Bill & Melinda Gates Foundation
Female Condoms Are...My Power, My Protection, My Pleasure

VIDEO: Female Condoms Are...Power, Protection, Pleasure

April 18, 2013

Recently, Pathfinder International released a new video Female Condoms Are…My Power, My Protection, My Pleasure as part of a film contest about female condoms. Winners of the international contest, organized by PATH, the Universal Access to Female Condoms (UAFC) Joint Programme, the Center for Health and Gender Equity (CHANGE), and the National Female Condom Coalition (NFCC), will be announced at Women Deliver 2013 this May in Kuala Lumpur, Malaysia.

Female condoms are an important part of protecting women from both sexually transmitted diseases and unintended pregnancy. Estrella Alcade, Pathfinder Mozambique’s Gender Officer, discusses why female condoms are important and what challenges remain.

What’s the biggest challenge to the female condom in Mozambique?

In Mozambique, the female condom is still quite unknown and not very accessible, especially when compared to the male condom. So, correct information is a challenge, as well as overcoming some social and cultural barriers. One social and cultural barrier: the female condom is not attractive and there are some myths and misconceptions about it. In fact, most women and men agree to have a negative impression at first sight!

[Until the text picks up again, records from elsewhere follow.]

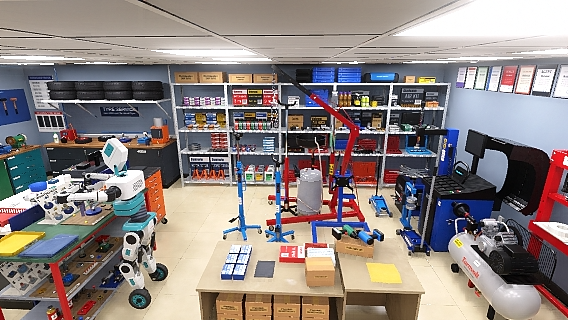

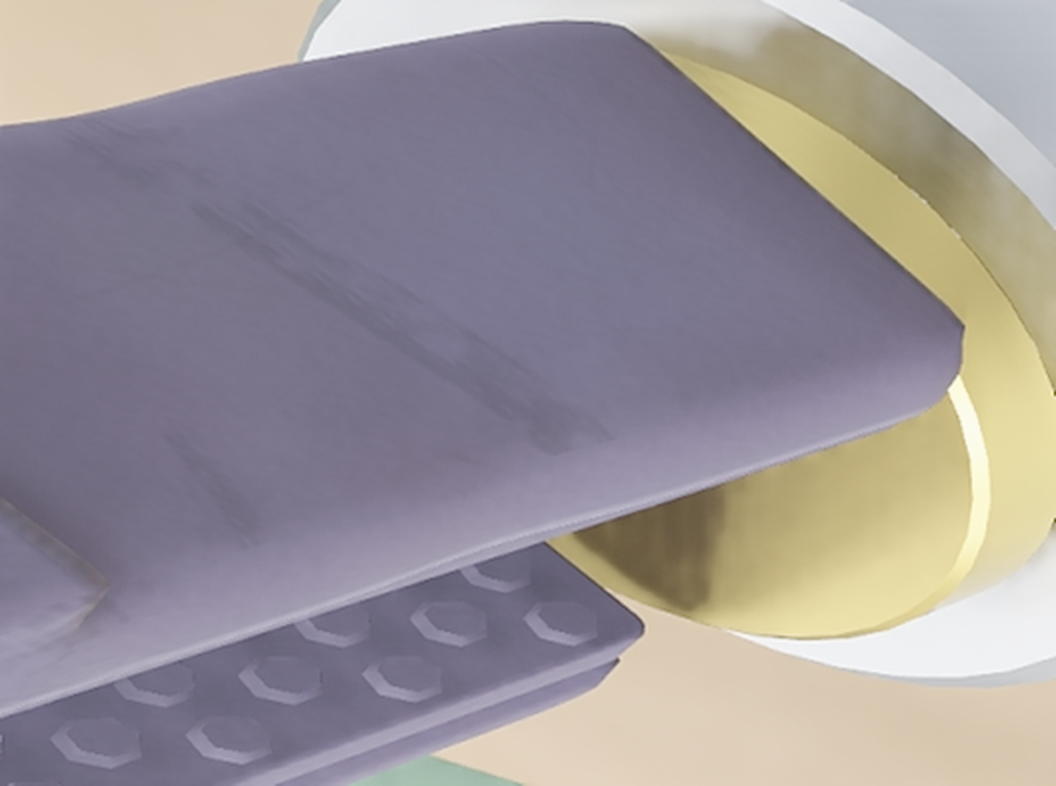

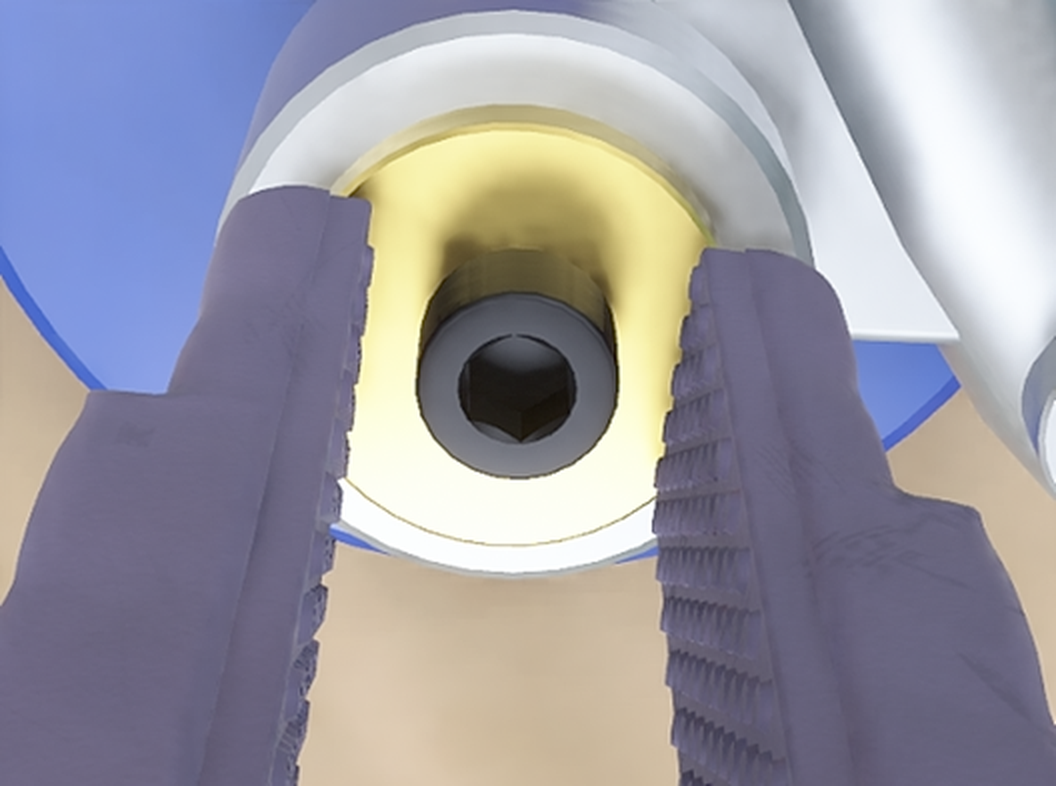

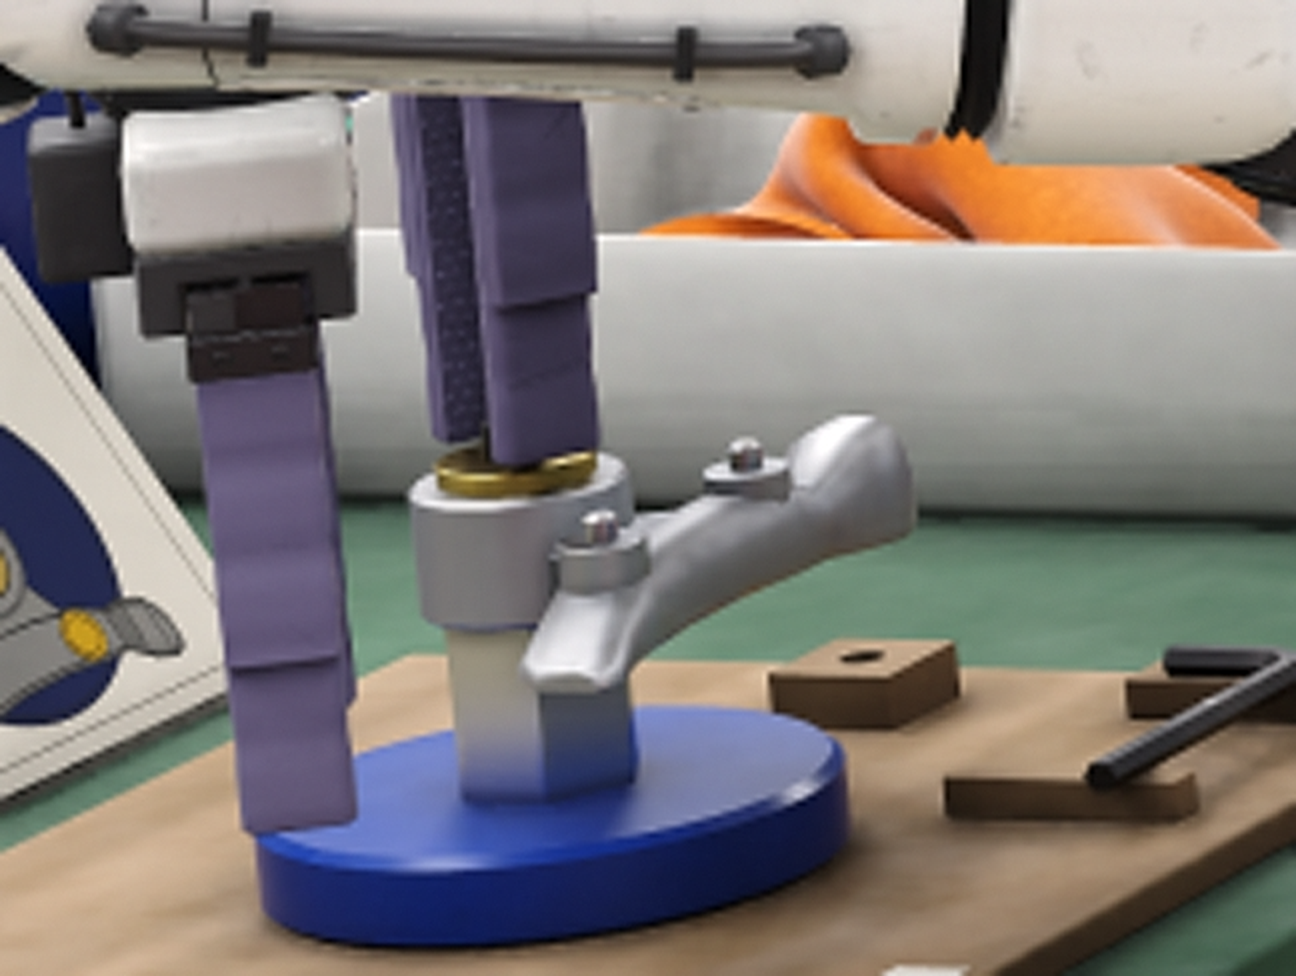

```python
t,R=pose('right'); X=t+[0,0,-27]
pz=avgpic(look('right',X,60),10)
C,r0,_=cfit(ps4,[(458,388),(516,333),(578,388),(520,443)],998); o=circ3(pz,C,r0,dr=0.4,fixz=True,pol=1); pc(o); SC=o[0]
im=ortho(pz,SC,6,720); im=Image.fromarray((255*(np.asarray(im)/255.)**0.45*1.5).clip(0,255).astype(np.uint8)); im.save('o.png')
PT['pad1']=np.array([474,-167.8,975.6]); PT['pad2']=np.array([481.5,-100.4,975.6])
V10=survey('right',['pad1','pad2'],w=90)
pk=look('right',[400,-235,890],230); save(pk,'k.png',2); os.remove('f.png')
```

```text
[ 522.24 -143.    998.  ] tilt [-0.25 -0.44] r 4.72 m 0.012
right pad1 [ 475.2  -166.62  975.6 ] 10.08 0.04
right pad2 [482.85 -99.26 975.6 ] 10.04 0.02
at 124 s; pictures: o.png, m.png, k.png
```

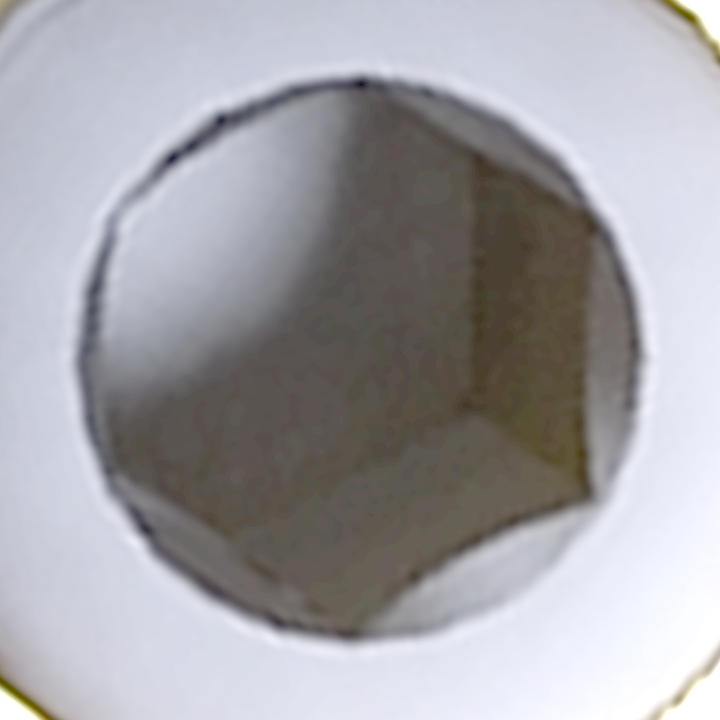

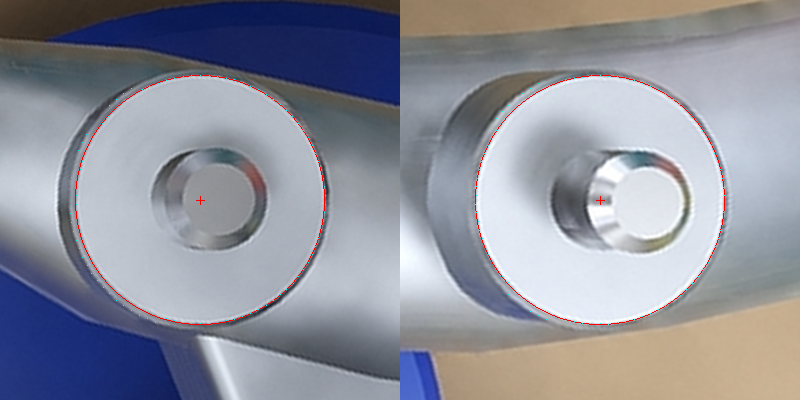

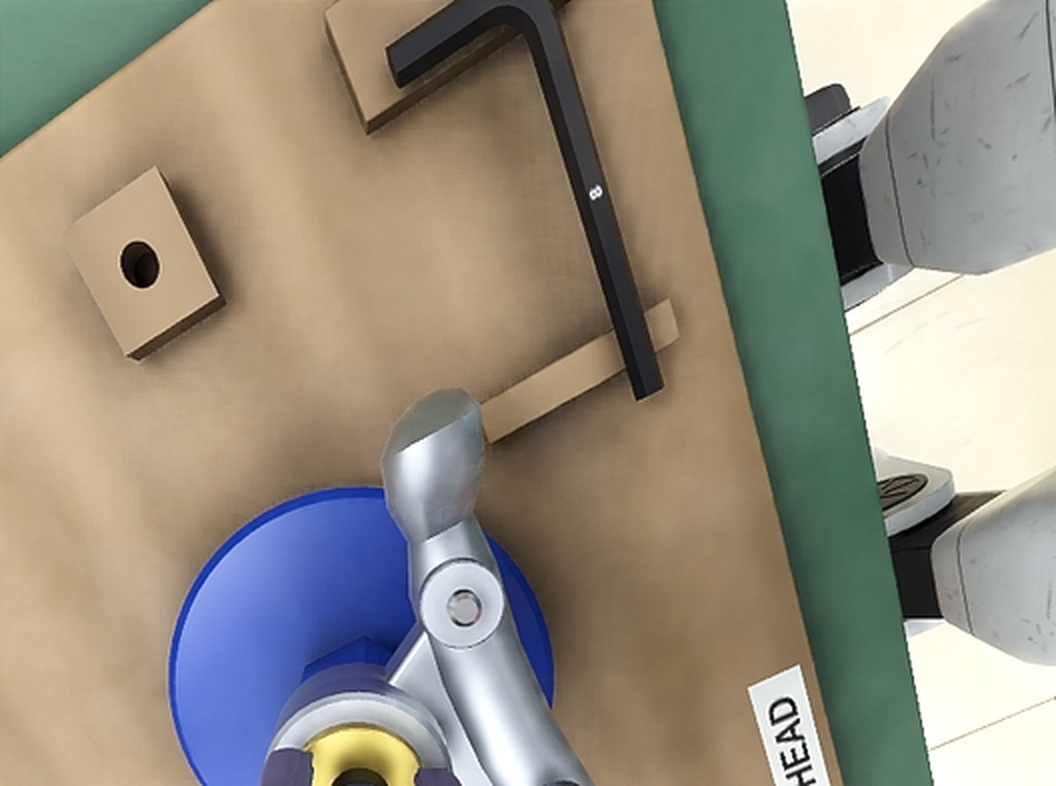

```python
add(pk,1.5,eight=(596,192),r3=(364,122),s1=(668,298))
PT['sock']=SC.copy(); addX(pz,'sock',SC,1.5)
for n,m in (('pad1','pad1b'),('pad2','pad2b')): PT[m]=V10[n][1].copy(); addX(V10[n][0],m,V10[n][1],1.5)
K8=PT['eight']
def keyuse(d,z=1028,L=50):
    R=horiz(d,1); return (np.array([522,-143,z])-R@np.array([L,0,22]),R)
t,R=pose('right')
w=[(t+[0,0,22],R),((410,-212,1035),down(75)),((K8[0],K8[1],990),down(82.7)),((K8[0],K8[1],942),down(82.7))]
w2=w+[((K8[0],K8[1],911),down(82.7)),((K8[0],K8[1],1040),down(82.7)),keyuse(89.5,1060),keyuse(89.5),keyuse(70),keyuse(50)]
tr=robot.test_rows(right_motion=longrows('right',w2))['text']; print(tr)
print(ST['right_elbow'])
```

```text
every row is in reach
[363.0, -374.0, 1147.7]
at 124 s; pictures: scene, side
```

So we have to work on information, accessibility, wide distribution, and breaking down cultural barriers to use.

What’s been the biggest success in you’ve seen in the work on the female condom so far?

As for the project we’re implementing, we see that when the female condom is introduced along with appropriate sexual and reproductive health information and in an environment where women can feel free and safe to discuss with other women about their doubts, fears and wishes regarding sexual and reproductive health, it is accepted and adopted as a positive method. It just needs some initial guidance and support at least in a stage in which is not widely known, people are not familiarized with it.

One of the biggest successes for the female condom users is that it has contributed to them knowing more about their bodies and themselves. With the female condom, women adopt a more active role in the sexual relationship vis-a-vis their partners. The female condom generally needs of a greater dialogue within the couples (than the male condom) which brings women to a more equal position in discussing their protection. As Deolinda expresses it in the film, it’s empowering: she decides.

When we see that some of the beneficiaries in the project (those that became female condom users after participating in the groups) have become activists and are passing the word for the promotion of the female condom and sexual and reproductive health in their communities, it makes us think that the female condoms are really valuable for them!

What’s been the response to the video in Mozambique so far?

So far, the feedback we’ve received in Mozambique has come mostly from institutions (national and international) working in the development field, especially those in the area of sexual and reproductive health and gender. And it is being very good! They first think it is great to talk about the female condom which is often under-looked! They appreciate the way the female condom is shown from the first person voice and the experiences of a young women, the  fact that it includes men as well, the good example of parents (in this case mother) talking with their daughters and sons about sexual and reproductive health which is such a challenge. They find the film “fresh” and bringing a positive light to the female condom so often criticized as not having acceptance.

How do women get female condoms?

In Mozambique, female condoms are distributed by the national health system and are freely provided at the health facilities. Sometimes they are also accessible at women’s rights associations or those working with HIV & AIDS issues. However, it is still very limited and in most parts of the country almost nonexistence. Stock outs are also common which makes it unregularly accessible.

Female condoms can also be bought at some drug stores (pharmacies) although it is not really affordable for many, being the price is still much higher than the male condom.